Sunday, February 13, 2011

Amazon Finds Tax Very Taxing in Texas


Tax can be taxing and those who think that business will always pay the price have had another potential wake up call this week. Amazon in long had a dispute with Texas state atre threatening to take their business elsewhere. Texas are claiming Amazon has to pay collect sales tax to the tune of some $265 million.

Amazon’s battles with US states over tax are not new and only last year, it won a case against North Carolina's Department of Revenue, which had demanded records of 50 million customers' transactions between 2003 and 2010 in a dispute over unpaid tax. The state had passed a law demanding all residents to pay taxes on online purchases but those retailers who operate outside of the state can't be forced to collect state taxes. However the state tried to claim duty for the years Amazon had worked with a network of local affiliates. In court the judge ruled the records North Carolina sought were protected under the US constitution's first amendment.

In order to avoid a similar challenge Amazon cut links with affiliates in Rhode Island and Hawaii where laws similar to North Carolina had been passed. Amazon sued the State of New York in 2008 over its law forcing big-name online retailers to collect sales tax on all goods shipped to the state.

Amazon has been appealing against the Texas demand but now are apparently saying that they are not only scrapping plans to expand their Texan facilities, which would have brought tens of millions of investment dollars into the state and created over 1,000 new jobs, but may abandon the state and shut its Irving distribution facility in the Dallas Fort Worth area.

Texas are standing resolute stating that if you have a physical business presence in the state of Texas, you owe sales tax and estimates Texas loses $600 million annually in uncollected sales tax from all Internet-based sales. The US challenge is firstly one of consistency across states with the lure of neighbouring states often being more response to accommodate the investment and jobs. The challenge for Amazon is creating a logical physical distribution network and also accommodating local affiliate sales.

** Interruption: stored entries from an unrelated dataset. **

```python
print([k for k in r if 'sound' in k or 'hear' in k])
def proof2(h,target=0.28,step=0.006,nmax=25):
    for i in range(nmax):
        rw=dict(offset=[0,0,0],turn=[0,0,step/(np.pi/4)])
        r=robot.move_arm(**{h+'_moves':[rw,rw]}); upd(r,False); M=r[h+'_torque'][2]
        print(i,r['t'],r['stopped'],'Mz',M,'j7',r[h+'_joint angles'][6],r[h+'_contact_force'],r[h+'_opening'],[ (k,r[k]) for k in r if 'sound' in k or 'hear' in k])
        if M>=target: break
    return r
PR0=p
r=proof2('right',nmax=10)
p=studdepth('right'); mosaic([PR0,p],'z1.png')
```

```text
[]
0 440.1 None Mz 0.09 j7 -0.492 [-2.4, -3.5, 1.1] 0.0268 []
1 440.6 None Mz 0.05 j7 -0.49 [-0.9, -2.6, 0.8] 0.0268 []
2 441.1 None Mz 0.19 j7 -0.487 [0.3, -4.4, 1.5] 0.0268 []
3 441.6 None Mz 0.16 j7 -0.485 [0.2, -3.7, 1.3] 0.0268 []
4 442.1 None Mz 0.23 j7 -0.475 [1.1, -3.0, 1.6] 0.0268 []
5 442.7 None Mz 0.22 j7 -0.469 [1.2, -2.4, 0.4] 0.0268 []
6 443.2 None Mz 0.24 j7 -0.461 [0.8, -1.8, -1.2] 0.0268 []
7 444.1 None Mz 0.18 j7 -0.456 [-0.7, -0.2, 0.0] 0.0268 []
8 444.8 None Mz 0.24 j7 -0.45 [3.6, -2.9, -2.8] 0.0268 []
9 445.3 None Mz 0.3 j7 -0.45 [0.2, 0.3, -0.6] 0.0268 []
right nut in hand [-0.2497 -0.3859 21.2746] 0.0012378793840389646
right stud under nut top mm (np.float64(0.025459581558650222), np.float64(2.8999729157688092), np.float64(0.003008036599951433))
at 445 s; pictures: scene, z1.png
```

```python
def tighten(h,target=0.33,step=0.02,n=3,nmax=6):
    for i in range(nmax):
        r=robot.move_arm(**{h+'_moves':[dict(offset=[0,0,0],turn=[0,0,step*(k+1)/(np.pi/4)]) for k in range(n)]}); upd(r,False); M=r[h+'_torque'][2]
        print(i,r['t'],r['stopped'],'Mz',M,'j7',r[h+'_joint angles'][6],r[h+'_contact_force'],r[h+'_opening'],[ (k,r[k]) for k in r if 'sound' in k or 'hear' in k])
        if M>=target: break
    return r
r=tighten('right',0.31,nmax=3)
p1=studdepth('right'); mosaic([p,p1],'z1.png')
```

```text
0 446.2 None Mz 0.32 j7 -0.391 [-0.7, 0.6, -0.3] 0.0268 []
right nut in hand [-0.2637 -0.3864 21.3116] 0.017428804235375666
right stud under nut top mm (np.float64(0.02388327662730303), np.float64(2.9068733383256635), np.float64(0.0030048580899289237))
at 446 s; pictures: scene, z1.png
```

We are now living in a global world that is taxed locally and inconsistently and this is not just a US state issue as the same applies across trading blocks such as Europe. Any none US resident business or individual wishing to ‘publish’ a ebook on Amazon or the major aggregators today has to grapple with US tax irrespective of where in the world the sales occur. Taxing only the businesses that have facilities in the state and not taxing those outside the state appears to be equivalent to self harm.

Dallas News source

1 comment:

Martyn Daniels said...

Update:

The Examiner, reports in an exclusive interview with Texas Republican Gov. Rick Perry, that he believes that Amazon's decision to leave the state was ‘a result of a wrong decision by the state comptroller’.

Perry says that it was ‘not the decision I would have made… Texas should be a bastion for businesses not one where they're sitting there going 'we'd rather go over to go to Oklahoma where we could get a better deal .’
Perry notes that the Amazon distribution centre was a warehouse without a storefront. ‘You couldn't go in and buy anything out of that store, and that, historically, has been the way we defined whether you pay taxes or not -- if you had a storefront. This obviously didn't have a store front. It was specifically there to manage products that need to be shipped out.’
The stupidity of the situation is that the law is open to interpretation and although some would claim that Amazon has an unfair advantage over Main Street retailers. On the other hand Amazon would claim that they pay their taxes and have made a significant investment that others choose not to make and that investment brings in significant money into the local infrastructure and economy.
There is no straight answer as both sides are right and wrong. The hypocricy is that some states choose to raise sales tax on Amazon and others don’t and without tax harmonisation this will not be easily solved.
Going after the big corporations this way is not the answer as they just move out and can operate over state borders.